Possible reasons the plane turned include pilot action, hijacker command, or a structural failure. In a vacuum of hard evidence about what went wrong, speculation also turned to the possibility of pilot suicide, an extraordinarily rare occurrence that has taken down two commercial airliners in recent years.

Speculation that terrorists could have brought down the plane were fueled by reports that two men boarded using stolen passports, but experts said this could easily have been a coincidence.

On Monday, Azharuddin said closed-circuit television footage showed that the men passed through normal security checks at the airport and were not of Asian appearance. Officials also said they have shared “biometric and visual” information about the men with US intelligence agents.

Authorities on Monday questioned travel agents at a beach resort in Pattaya, Thailand, about the two men, the Associated Press reported. Investigators have not made their names public.

Thailand police Lieutenant Colonel Ratchthapong Tia-sood said the travel agency was contacted by an Iranian man known only as ‘‘Mr. Ali’’ to book the tickets for the two men, the AP said.

Luigi Maraldi, 37, of Italy and Christian Kozel, 30, of Austria were initially listed among the plane’s passengers, but both were subsequently found to be safe — and to have reported their passports stolen long ago.

Booking information accessed through the KLM website showed that the passengers using the passports had adjacent ticket numbers and were both booked on a subsequent flight from Beijing to Amsterdam.

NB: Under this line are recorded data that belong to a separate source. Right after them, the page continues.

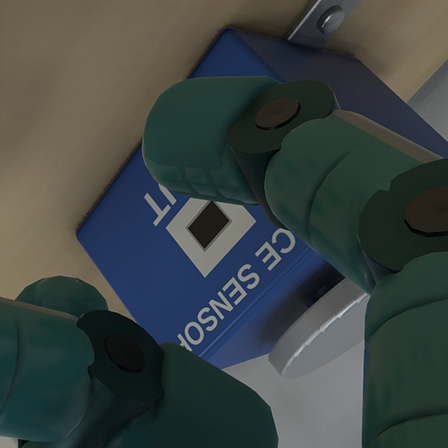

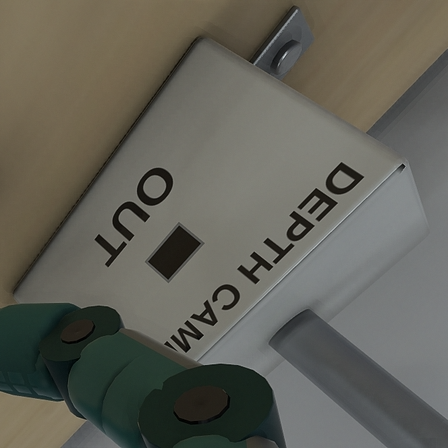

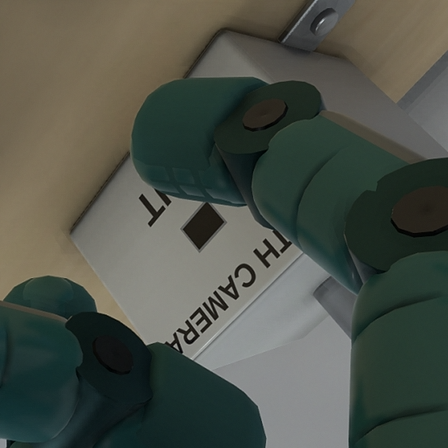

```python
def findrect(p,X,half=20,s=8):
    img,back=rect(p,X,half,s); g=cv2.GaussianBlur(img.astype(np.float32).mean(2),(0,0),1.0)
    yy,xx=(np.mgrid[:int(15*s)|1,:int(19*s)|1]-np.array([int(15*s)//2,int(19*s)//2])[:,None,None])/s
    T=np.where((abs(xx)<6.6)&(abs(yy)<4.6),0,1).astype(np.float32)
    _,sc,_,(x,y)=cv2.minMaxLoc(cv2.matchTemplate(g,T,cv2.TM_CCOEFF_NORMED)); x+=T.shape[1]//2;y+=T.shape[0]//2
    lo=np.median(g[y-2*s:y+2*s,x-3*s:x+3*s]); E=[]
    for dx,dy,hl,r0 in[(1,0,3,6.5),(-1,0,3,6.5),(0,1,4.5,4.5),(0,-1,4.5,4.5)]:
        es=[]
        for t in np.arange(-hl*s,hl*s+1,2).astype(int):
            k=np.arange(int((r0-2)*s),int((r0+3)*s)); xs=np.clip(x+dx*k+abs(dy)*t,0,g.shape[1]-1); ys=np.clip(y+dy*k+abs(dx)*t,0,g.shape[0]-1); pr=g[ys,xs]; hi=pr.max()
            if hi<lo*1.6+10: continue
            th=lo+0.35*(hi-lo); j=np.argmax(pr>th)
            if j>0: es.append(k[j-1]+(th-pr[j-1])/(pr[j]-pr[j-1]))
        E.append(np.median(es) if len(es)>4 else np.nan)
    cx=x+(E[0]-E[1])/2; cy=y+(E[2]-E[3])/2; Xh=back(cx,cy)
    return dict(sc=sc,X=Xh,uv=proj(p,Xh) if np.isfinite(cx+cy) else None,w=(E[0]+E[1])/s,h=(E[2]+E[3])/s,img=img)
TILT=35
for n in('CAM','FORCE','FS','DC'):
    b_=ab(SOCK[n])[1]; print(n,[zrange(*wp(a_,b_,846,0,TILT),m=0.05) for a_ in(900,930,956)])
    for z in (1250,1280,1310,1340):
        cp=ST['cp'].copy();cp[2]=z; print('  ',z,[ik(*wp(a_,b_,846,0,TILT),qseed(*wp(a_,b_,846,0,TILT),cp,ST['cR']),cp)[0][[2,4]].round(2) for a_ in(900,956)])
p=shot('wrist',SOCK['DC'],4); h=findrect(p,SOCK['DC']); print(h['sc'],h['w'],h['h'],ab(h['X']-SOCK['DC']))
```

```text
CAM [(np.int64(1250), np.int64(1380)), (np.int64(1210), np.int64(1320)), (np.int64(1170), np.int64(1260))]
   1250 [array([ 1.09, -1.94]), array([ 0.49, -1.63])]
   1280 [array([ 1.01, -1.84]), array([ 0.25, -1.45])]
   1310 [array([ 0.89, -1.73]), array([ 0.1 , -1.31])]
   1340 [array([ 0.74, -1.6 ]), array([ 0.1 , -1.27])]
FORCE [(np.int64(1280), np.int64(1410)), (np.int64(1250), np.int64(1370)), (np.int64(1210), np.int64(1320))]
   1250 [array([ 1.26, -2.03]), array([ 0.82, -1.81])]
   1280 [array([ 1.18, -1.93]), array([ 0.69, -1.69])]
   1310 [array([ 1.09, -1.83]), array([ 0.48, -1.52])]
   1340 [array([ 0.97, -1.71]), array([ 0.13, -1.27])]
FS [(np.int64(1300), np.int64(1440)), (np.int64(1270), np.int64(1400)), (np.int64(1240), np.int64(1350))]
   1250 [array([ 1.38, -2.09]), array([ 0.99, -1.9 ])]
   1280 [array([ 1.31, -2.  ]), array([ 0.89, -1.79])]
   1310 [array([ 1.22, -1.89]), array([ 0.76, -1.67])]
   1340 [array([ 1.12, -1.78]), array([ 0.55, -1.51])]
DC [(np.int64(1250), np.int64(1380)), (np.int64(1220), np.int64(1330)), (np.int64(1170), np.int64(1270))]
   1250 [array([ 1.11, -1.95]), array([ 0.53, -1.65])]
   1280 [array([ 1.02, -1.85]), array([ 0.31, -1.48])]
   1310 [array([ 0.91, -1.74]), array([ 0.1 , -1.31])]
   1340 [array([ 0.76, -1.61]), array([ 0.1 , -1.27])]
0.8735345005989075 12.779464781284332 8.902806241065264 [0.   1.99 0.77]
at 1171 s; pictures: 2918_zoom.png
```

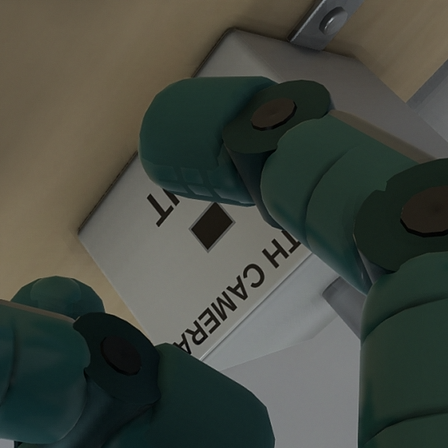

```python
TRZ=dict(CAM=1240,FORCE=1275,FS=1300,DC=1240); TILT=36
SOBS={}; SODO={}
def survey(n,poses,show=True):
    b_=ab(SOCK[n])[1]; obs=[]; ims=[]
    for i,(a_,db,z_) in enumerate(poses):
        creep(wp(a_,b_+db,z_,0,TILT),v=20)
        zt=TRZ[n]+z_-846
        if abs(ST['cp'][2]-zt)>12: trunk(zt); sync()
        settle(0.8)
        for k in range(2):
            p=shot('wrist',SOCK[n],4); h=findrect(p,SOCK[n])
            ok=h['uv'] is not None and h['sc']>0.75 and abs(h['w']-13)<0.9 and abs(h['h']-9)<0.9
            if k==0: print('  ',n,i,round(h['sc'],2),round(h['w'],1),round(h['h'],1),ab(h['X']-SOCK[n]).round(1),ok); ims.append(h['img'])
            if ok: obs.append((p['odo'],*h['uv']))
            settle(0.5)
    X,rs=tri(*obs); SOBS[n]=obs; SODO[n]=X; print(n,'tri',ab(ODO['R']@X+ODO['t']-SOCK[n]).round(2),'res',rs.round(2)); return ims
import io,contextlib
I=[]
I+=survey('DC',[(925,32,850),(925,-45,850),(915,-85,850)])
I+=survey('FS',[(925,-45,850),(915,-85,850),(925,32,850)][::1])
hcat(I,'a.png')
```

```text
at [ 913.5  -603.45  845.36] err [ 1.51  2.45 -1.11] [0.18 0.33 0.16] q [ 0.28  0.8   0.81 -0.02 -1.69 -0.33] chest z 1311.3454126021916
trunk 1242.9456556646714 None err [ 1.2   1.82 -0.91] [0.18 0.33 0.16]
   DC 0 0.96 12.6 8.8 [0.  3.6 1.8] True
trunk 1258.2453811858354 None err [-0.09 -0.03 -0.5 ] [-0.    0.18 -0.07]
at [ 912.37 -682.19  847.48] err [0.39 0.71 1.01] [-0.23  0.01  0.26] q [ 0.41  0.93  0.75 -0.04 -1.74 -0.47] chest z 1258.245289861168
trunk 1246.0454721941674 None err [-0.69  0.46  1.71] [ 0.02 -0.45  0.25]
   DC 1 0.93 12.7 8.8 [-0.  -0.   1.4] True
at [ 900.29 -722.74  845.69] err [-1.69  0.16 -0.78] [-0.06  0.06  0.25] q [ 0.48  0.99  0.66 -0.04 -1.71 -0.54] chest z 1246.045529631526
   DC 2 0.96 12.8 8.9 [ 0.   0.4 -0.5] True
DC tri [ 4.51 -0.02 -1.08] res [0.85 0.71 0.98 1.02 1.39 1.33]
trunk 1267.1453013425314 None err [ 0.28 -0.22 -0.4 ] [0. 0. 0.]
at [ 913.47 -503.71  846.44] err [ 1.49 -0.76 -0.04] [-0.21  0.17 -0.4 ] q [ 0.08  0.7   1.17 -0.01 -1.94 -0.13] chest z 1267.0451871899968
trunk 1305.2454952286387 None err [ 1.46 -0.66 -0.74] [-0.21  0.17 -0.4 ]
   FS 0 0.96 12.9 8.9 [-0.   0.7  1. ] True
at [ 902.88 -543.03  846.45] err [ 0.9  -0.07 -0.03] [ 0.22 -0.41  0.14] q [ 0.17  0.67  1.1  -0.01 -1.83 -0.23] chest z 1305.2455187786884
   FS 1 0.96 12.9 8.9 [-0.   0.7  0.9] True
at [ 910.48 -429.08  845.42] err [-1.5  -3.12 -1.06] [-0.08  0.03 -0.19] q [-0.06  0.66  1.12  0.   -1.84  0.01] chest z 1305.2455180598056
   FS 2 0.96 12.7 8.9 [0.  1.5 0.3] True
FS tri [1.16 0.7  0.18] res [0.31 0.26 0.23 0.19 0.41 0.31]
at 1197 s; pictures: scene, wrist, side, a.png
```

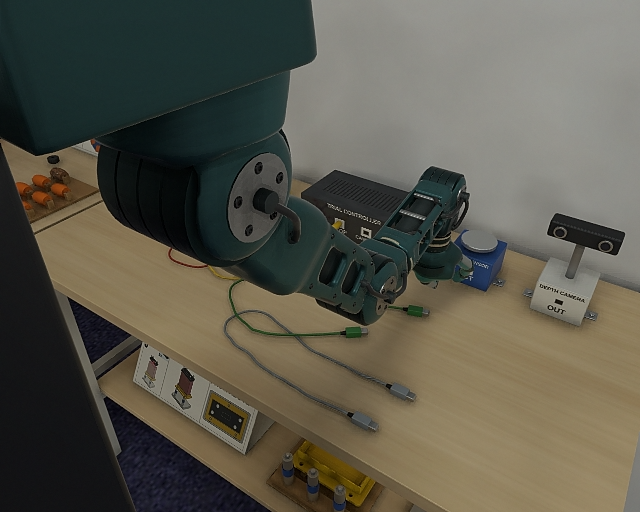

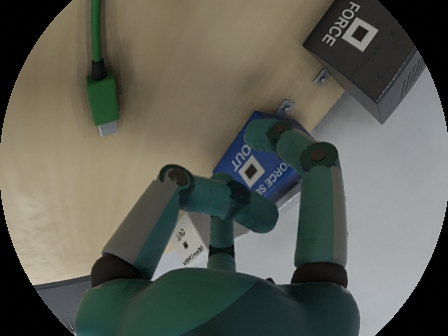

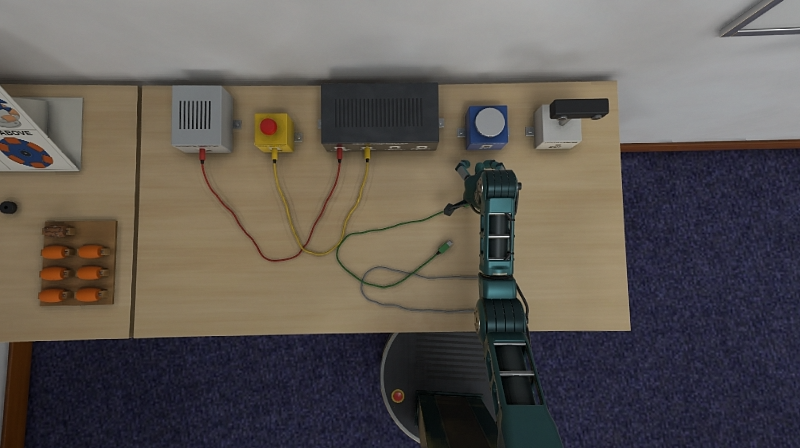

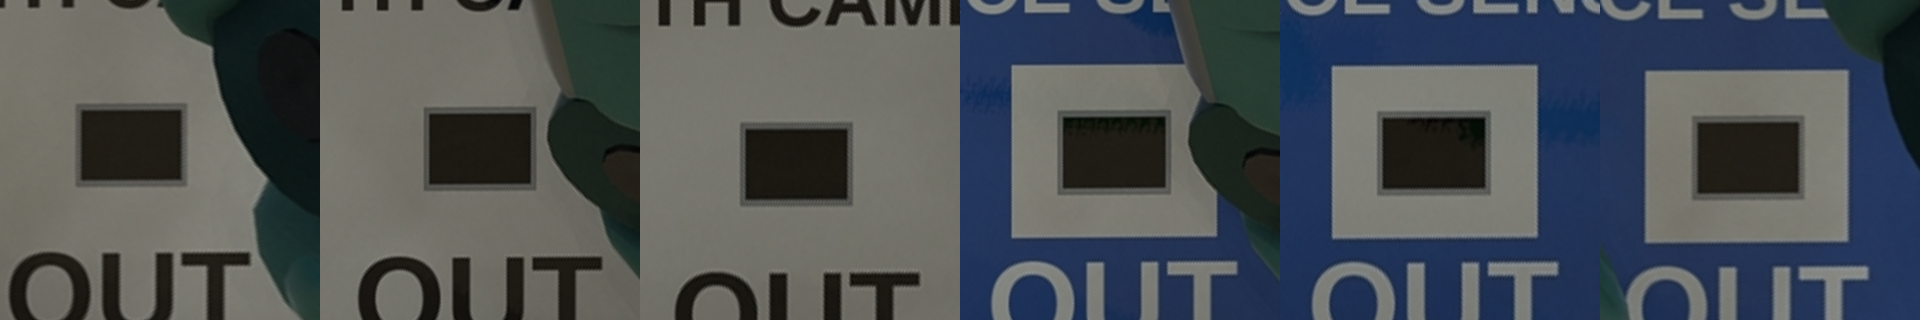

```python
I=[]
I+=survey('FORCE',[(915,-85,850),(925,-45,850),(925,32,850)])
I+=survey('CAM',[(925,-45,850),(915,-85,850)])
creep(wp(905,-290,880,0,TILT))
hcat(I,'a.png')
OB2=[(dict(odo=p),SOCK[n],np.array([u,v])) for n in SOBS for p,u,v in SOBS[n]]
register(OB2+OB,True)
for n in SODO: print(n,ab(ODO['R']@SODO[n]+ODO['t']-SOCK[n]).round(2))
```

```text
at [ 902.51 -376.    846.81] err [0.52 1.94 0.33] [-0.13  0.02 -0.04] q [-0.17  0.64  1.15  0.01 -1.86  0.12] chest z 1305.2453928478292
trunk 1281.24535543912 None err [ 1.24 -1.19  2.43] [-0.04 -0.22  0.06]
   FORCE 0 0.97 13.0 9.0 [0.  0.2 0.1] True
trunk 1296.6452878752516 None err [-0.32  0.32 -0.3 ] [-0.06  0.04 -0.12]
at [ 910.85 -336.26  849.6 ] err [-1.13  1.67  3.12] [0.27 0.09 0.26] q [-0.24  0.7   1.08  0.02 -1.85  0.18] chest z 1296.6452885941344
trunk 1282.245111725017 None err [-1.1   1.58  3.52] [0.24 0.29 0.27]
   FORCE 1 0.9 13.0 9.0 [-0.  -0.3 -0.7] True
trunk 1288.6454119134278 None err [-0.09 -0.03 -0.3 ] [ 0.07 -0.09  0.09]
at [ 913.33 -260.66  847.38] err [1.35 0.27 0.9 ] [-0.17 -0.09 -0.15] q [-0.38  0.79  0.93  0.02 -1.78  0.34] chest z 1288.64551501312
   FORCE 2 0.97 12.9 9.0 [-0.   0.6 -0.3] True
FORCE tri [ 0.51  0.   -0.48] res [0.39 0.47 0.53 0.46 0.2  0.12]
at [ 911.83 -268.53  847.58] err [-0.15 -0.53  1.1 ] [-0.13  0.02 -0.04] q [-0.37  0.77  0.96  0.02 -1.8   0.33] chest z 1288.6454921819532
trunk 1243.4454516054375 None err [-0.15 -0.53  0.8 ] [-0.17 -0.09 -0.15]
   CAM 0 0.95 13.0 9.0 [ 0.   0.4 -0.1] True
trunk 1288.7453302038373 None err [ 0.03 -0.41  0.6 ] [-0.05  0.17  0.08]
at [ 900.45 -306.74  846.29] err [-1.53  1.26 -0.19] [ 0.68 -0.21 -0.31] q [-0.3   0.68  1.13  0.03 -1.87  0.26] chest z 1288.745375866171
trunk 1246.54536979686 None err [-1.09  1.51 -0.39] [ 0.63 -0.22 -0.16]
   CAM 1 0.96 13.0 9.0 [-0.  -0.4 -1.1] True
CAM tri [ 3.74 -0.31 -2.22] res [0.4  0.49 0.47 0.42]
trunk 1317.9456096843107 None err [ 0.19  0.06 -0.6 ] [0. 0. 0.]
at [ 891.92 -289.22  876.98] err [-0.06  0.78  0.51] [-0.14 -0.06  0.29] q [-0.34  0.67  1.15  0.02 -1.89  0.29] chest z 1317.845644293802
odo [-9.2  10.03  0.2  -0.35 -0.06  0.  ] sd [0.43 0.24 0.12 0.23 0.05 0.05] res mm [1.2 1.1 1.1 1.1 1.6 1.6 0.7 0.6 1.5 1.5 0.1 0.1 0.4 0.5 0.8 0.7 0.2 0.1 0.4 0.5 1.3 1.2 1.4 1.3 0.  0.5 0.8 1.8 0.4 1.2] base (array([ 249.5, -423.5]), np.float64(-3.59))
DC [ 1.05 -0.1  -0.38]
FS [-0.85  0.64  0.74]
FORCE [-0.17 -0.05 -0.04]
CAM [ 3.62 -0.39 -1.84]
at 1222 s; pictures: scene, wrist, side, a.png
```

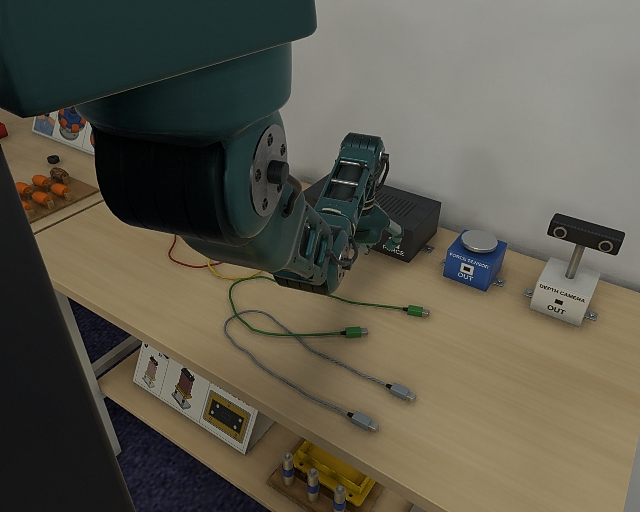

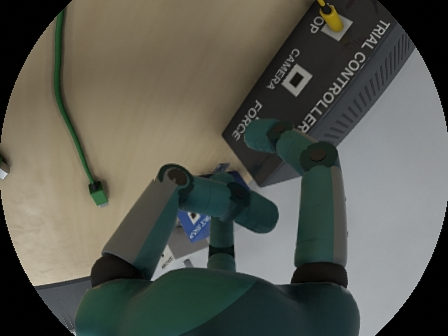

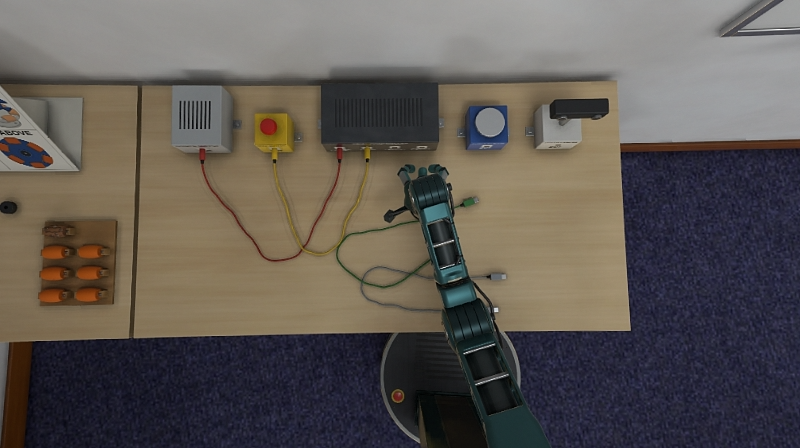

One, traveling under Maraldi’s name, was to continue to Copenhagen and the other to Frankfurt. Azharuddin said investigators were looking at whether the two men who boarded were linked to a “stolen passports syndicate.”

Earlier, he said five other passengers checked in for the flight but never boarded. He insisted that their baggage was removed before the plane took off.

The Malaysia Airlines flight reportedly was being tracked by radar when its transponder went dark. There were no radio transmissions to indicate that anything was amiss aboard the plane. Both the transponder signals and radio communication are controlled by the pilot, who can also turn off the voice recorder.

That’s what investigators believe happened aboard SilkAir Flight 185 before it spiraled to the ground in Indonesia in 1997, killing 97 passengers and seven crew members.

EgyptAir Flight 990 also has received renewed attention after the Malaysia Airlines flight went missing. The 1999 Egyptian flight crashed into the Atlantic south of Nantucket, killing 217 people. US investigators concluded that the crash was caused by crew member Gameel Al-Batouti.

In a phone interview Monday, a spokesman for the US Navy’s Seventh Fleet, Commander William Marks, confirmed that the USS Pinckney has joined the search for the Malaysia Airlines jet. Marks told the BBC that the destroyer and the helicopters it carries have infrared, sonar, and other search capabilities and can also listen for any signal emitted from the plane’s black box.

On Monday, hopes briefly centered on an object that authorities said might have been a lifejacket. But when a Vietnamese helicopter recovered the piece of flotsam, it was identified as “a moss-covered cap of a cable reel,” the Civil Aviation Authority of Vietnam said.